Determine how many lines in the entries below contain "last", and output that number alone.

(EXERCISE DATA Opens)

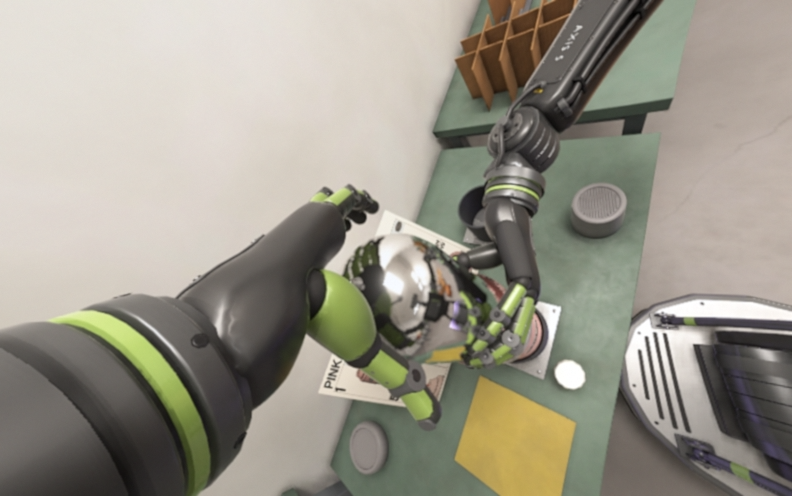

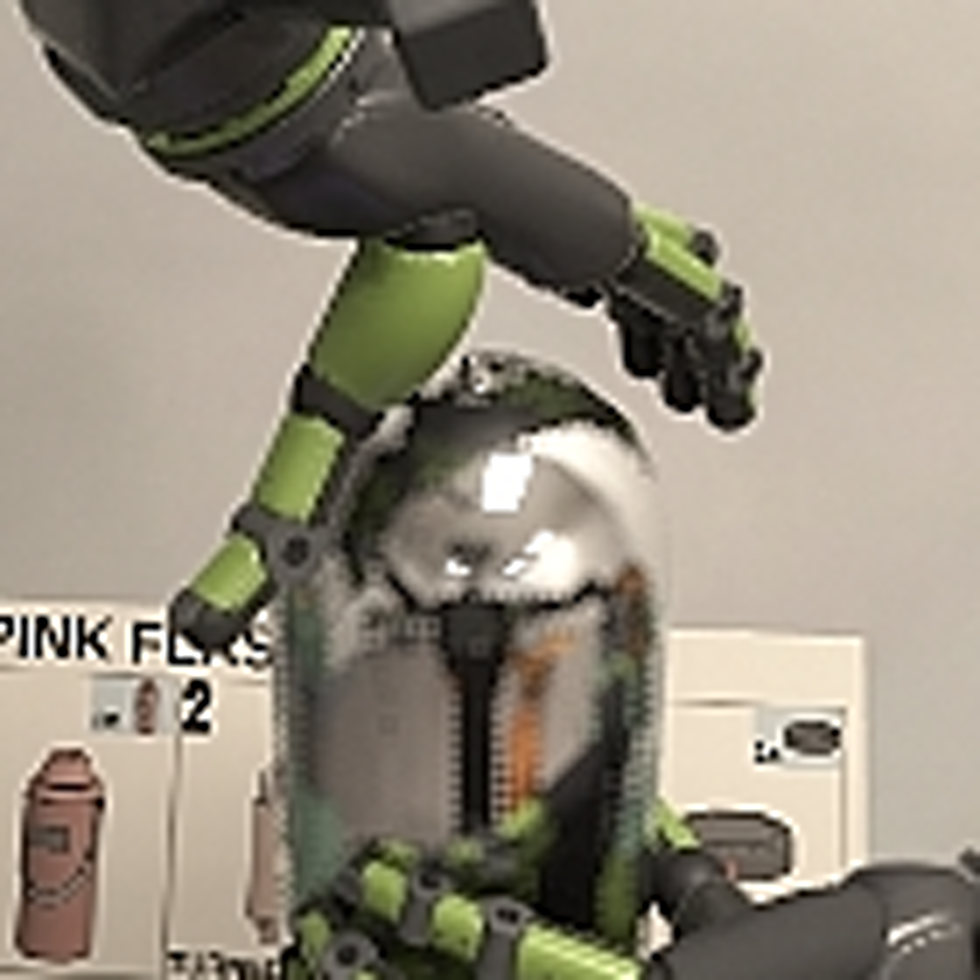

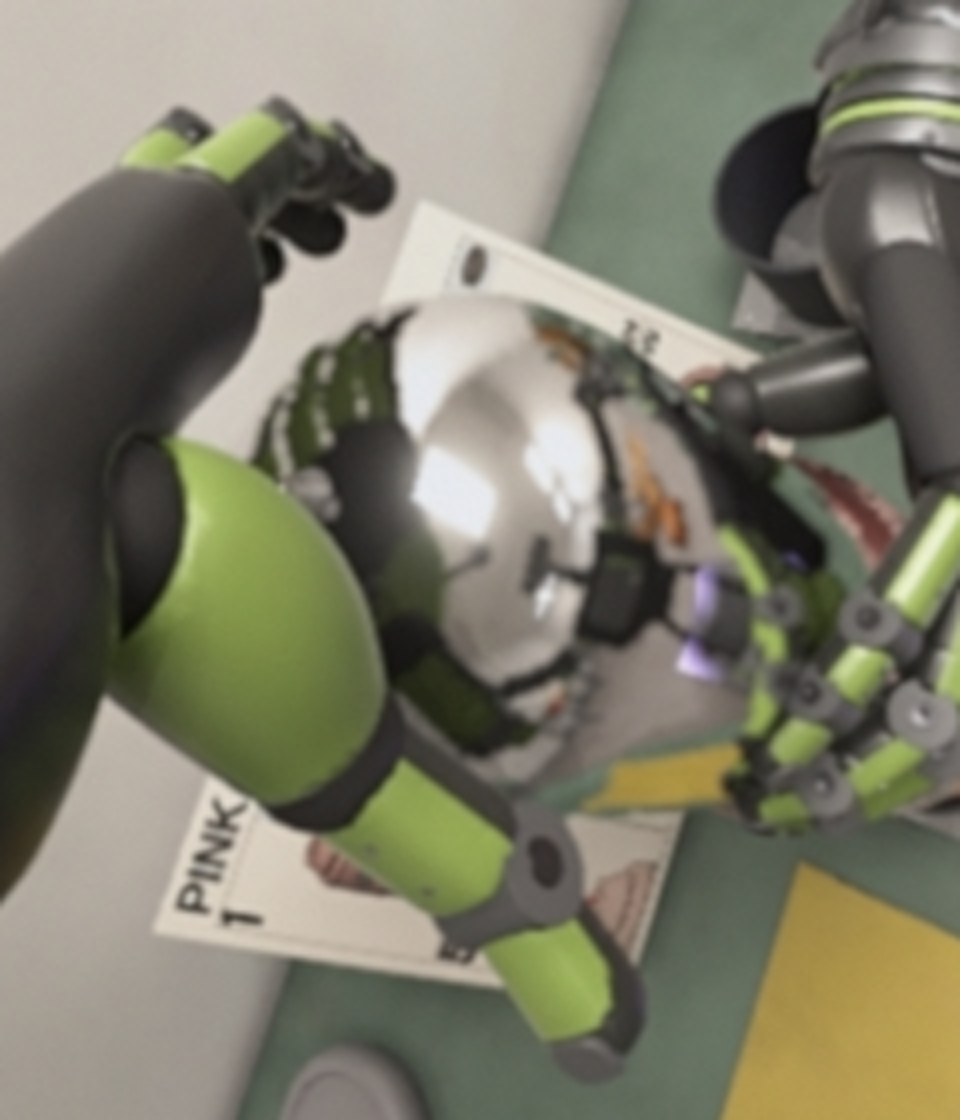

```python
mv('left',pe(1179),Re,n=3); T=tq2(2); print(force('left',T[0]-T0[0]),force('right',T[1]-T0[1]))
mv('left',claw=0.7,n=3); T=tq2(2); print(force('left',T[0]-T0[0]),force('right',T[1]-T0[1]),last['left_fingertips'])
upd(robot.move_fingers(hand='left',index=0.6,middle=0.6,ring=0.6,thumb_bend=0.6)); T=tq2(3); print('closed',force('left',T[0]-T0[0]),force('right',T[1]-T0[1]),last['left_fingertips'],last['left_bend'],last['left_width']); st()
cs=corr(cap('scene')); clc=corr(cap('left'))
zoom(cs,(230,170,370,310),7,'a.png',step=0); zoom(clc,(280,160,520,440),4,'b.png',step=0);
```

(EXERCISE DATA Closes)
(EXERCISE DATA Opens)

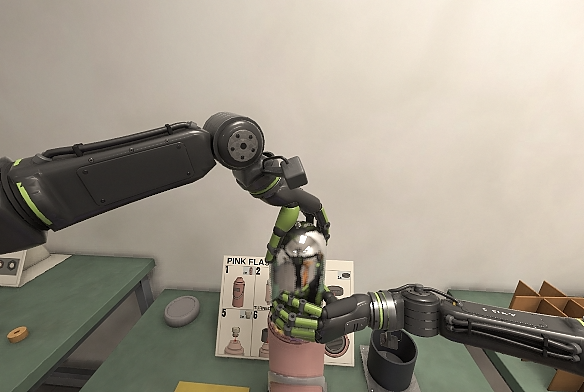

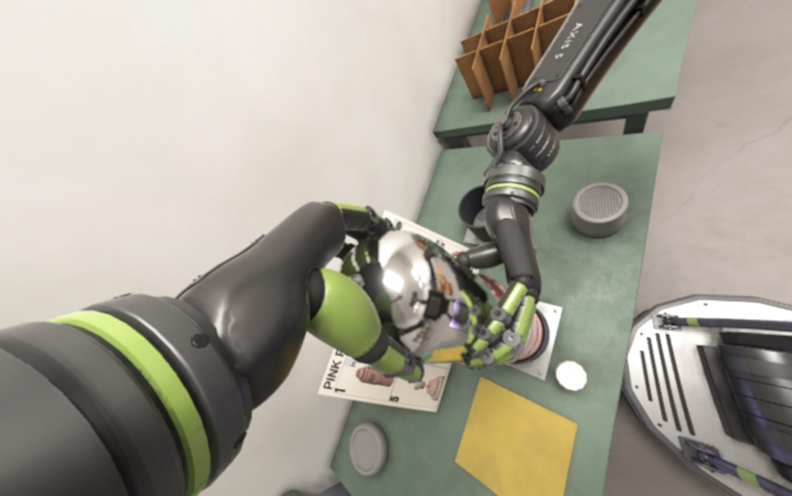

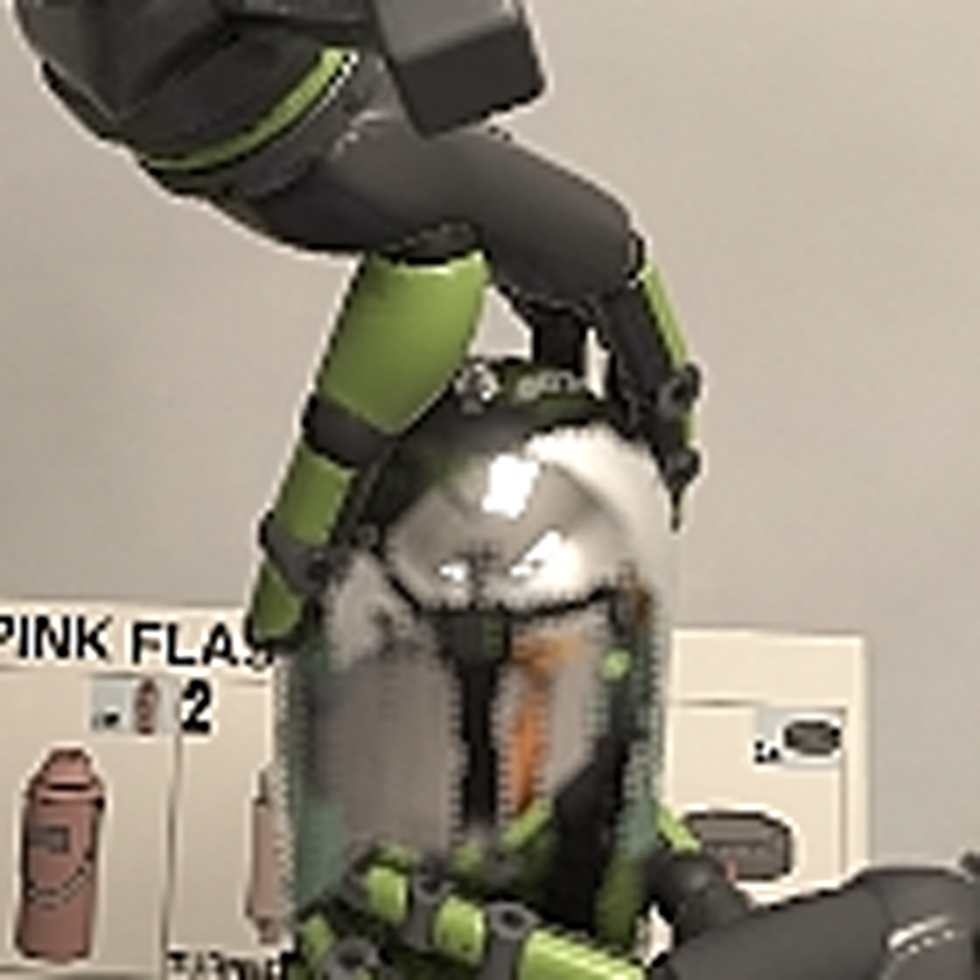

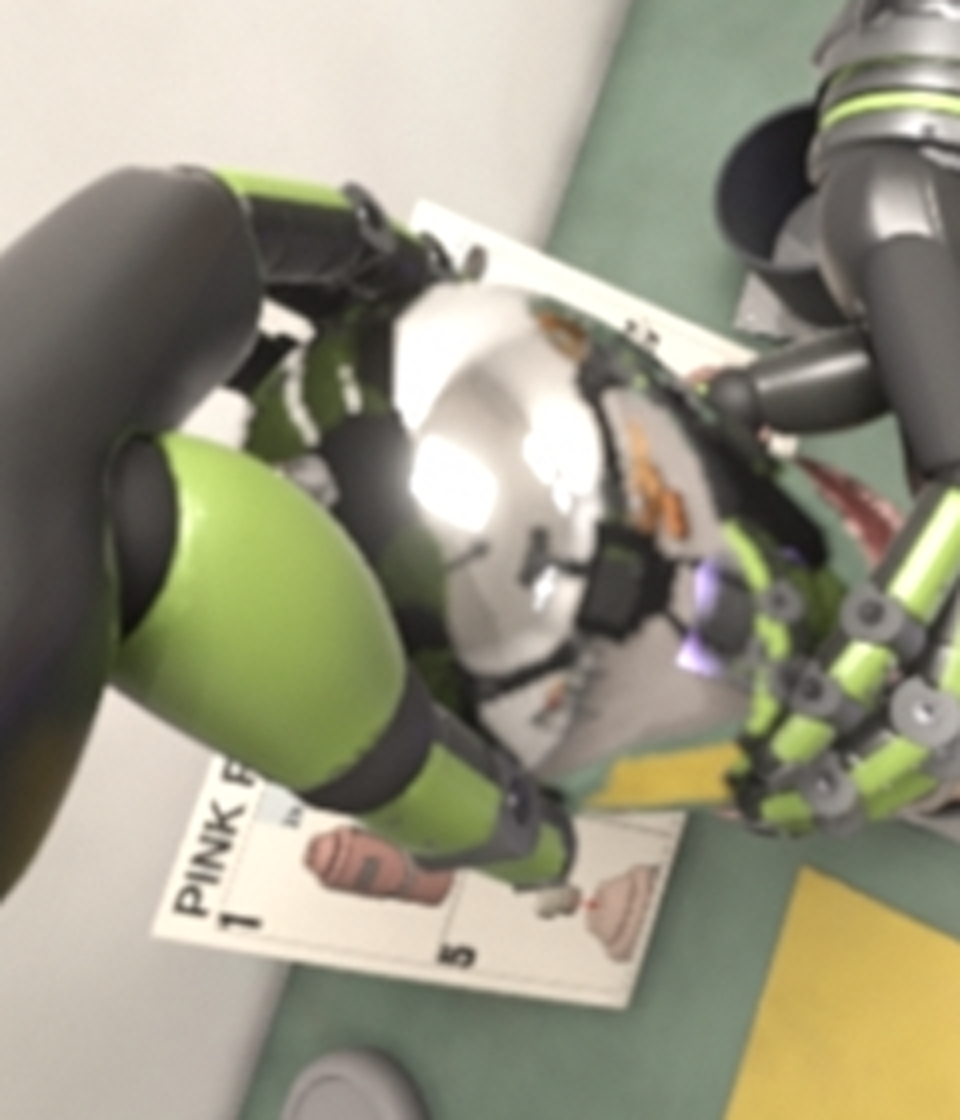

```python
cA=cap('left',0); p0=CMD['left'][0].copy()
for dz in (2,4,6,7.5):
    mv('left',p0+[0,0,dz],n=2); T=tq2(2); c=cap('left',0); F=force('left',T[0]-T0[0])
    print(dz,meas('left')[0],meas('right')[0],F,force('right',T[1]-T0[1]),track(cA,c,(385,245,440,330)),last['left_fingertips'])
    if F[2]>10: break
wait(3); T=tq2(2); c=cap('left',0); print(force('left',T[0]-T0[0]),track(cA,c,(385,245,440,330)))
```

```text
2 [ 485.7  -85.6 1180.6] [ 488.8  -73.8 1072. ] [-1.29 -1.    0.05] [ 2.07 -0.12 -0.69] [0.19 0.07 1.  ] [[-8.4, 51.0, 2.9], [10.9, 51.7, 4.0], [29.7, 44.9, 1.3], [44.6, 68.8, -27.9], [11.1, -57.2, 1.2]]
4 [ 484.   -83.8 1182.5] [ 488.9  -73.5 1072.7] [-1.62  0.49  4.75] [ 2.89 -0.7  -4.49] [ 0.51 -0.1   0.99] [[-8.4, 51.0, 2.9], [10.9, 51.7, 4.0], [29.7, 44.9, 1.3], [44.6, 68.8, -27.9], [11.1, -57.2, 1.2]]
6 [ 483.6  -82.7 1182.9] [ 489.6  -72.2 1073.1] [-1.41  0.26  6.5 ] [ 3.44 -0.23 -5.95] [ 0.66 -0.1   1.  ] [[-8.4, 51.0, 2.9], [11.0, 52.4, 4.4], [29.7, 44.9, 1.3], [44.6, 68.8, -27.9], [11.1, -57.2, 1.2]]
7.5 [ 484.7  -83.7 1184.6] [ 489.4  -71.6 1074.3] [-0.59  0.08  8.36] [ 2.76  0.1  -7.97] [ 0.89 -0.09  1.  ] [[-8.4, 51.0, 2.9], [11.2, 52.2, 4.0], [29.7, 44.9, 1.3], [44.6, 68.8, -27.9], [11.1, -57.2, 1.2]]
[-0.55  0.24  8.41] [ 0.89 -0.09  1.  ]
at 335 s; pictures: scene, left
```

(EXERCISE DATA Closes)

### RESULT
3